中間位・中間姿勢という考え方⑤ 主働筋・拮抗筋の考え方

ある動作をする時には、○○筋が使われる。
だからその主働筋(動作の中で中心的に働く筋肉)を強化・鍛えるというのが一般的な考え方です。

何かの動作をする時に筋肉は1つだけが働いているわけではありません。
筋肉は全身繋がっています。
協働して働いている筋肉(協働筋)もあります。

筋肉は収縮しかできません。
弛緩の動きができるのは主働筋が収縮したら、次の瞬間に主働筋に変わって収縮する筋肉(拮抗筋)のサポートがあるからです。

動作の中では拮抗筋や協働筋も主働筋と同じように重要です。
いくら主働筋のレベルを高めても拮抗筋・協働筋のレベルが低ければ、主働筋は大きな力を発揮することはできません。

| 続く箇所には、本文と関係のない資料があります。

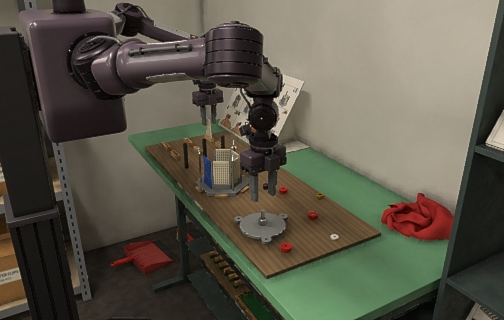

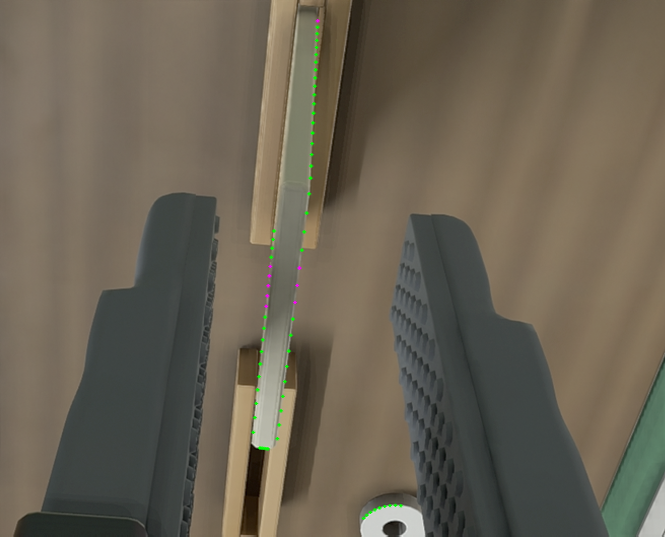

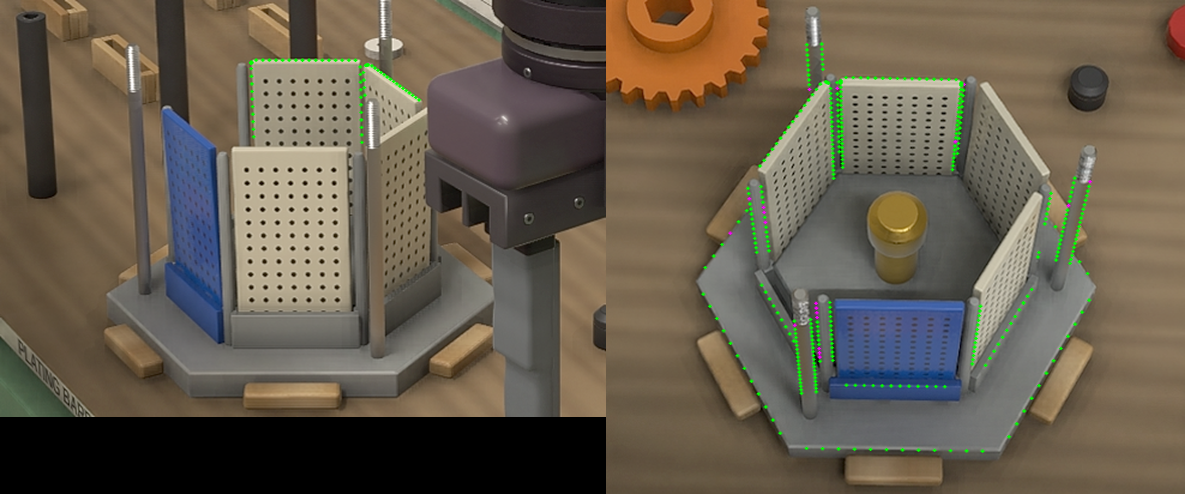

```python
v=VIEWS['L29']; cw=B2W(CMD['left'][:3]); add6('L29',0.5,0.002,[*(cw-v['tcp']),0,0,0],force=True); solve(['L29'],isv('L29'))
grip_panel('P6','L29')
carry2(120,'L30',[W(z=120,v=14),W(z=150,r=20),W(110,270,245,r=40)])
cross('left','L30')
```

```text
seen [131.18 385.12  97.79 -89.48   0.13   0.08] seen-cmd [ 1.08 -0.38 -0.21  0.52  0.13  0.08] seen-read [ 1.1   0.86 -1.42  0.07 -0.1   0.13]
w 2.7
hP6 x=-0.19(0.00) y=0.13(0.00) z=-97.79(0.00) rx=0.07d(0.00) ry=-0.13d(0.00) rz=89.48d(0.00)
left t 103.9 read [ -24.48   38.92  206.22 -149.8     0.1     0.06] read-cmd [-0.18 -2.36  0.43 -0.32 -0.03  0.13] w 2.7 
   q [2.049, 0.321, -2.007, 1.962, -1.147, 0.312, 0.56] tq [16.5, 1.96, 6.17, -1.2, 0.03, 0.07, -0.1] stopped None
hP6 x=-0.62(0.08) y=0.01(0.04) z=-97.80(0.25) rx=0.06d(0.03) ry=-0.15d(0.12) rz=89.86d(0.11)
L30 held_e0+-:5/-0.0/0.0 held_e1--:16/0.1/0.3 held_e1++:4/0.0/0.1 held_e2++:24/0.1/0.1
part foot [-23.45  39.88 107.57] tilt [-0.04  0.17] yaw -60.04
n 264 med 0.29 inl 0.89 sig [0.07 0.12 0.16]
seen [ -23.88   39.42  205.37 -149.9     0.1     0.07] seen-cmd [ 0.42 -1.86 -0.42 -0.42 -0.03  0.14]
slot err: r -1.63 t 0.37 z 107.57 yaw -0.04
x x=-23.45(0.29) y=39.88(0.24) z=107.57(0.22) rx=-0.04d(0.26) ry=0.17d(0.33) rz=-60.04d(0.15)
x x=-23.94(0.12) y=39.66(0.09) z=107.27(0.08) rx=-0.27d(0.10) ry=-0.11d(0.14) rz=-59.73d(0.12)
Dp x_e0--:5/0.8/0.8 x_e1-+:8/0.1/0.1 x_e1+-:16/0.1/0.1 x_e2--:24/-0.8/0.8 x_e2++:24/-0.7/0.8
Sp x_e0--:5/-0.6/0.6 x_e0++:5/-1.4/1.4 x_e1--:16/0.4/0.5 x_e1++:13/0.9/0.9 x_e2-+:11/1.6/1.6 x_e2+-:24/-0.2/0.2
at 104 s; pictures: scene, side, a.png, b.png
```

主働筋と拮抗筋のバランスの大事さを知っているという人もいますが、バランスというと主働筋を鍛えたから、次に拮抗筋も鍛えるといった考え方がほとんどです。

曲げる動作をする筋肉・伸ばす動作をする筋肉と別々に鍛えても連動した動作にはなりません。
ロボットのようなカクカクした動きになってしまいます。
一般的な主働筋・拮抗筋を鍛えるトレーニングはヒトとしての自然なからだではなく、ロボットのパーツ作りをしていると言うこともできます。

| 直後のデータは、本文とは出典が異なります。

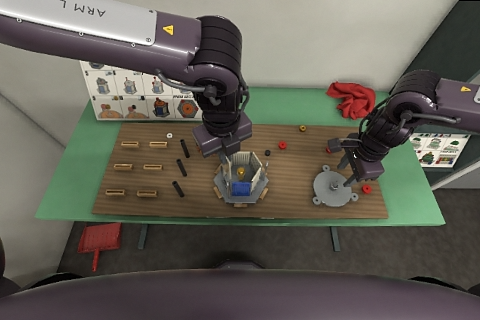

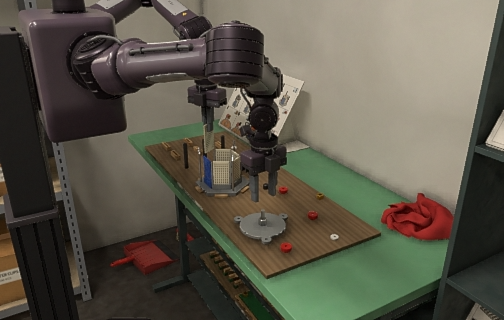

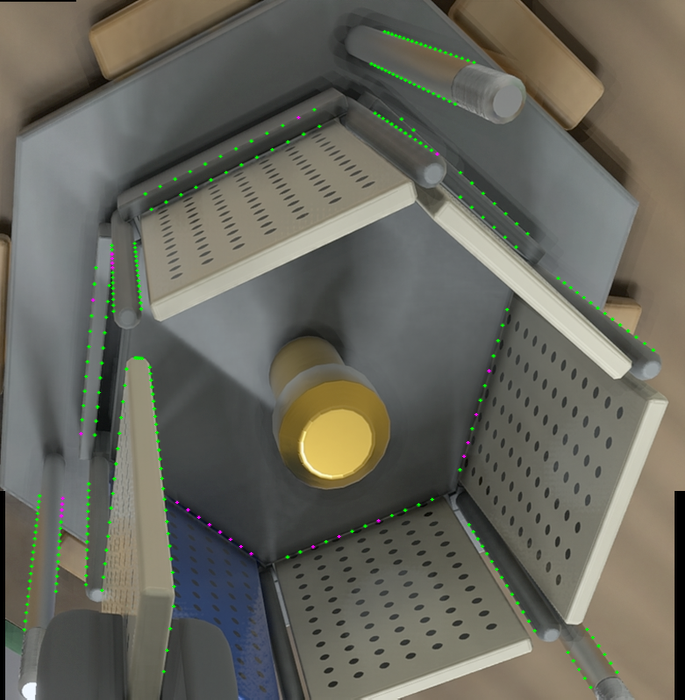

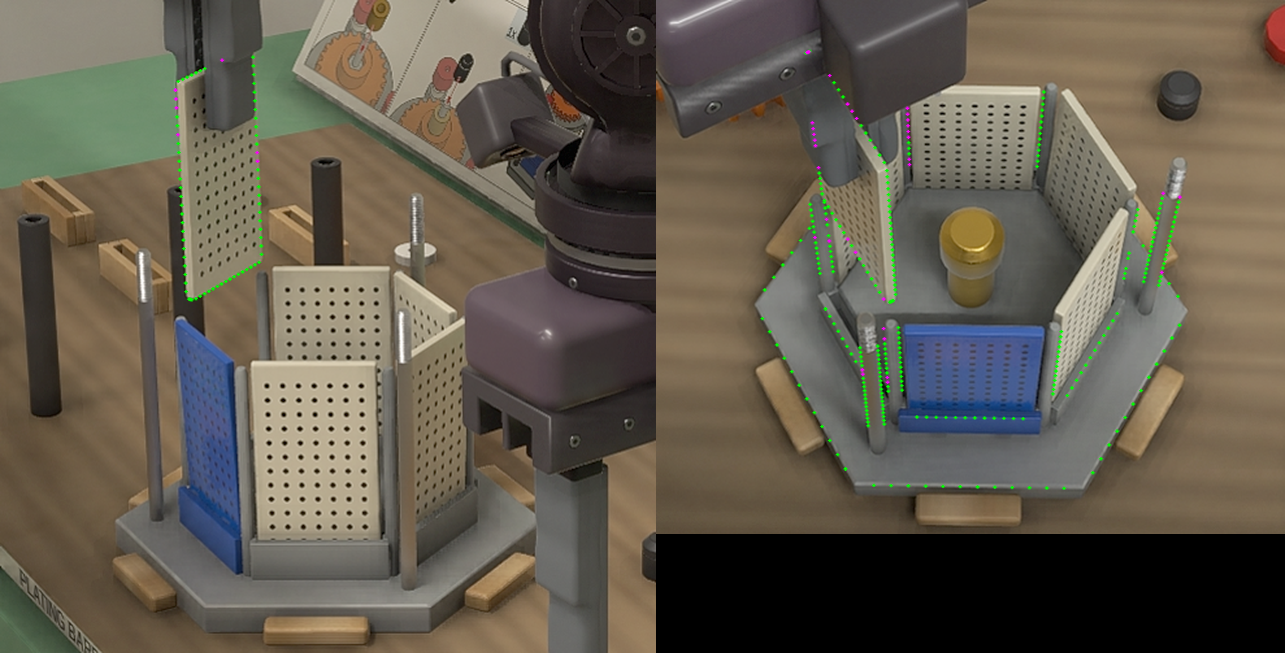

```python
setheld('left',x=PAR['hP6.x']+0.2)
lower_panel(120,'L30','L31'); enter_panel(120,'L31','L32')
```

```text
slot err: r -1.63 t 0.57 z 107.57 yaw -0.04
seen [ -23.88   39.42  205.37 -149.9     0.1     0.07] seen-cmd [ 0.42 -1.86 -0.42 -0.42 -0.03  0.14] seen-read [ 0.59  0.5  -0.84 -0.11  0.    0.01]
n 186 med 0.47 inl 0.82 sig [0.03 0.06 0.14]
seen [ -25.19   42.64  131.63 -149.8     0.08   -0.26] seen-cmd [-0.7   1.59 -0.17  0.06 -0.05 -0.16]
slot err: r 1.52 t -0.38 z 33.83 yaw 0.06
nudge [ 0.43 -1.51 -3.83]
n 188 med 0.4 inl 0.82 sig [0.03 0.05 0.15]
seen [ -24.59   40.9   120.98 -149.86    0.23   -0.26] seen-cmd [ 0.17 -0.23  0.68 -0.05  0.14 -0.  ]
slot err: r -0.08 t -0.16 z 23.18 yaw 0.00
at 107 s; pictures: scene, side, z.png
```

主働筋・拮抗筋・協働筋は同等に働いていると考えれば、バランスを取るために個別にやる必要もありません。
全てを一緒に使う種目をやればいいのです。
極端に言えば、たった1種目で目的は達成できます。

繋がっているはずの筋肉が同時に協働で働いていないことがからだのバランスを崩すことになります。
それが首・肩・腰・膝などの痛みや不調、姿勢の崩れ(捻じれ・傾き)を招く原因になります。

どこか一部だけを使った楽(手抜き)をすることは、結局のところ、からだのバランスを崩す・崩壊させることになってしまうということです。

全身の筋肉を使うことは、1つの動作をするにも力やエネルギーも分散されるので楽に行えます。(効率的)

特別な目的がなければ、からだづくりのために運動・エクササイズをするのであれば、重量物を持ったり・担いだり、マシンを使う時にどれだけ重いものでやるかということではなく、いかに全身を均等に使うかを考えることです。

アスリートでない一般人は、最低限、地球の重力に抗して楽に立てる・動ける・移動できるからだがあれば日常生活を快適に送れるはずです。
大きなからだをつくるのではなく、扱いやすいからだを作ることが大事ということです。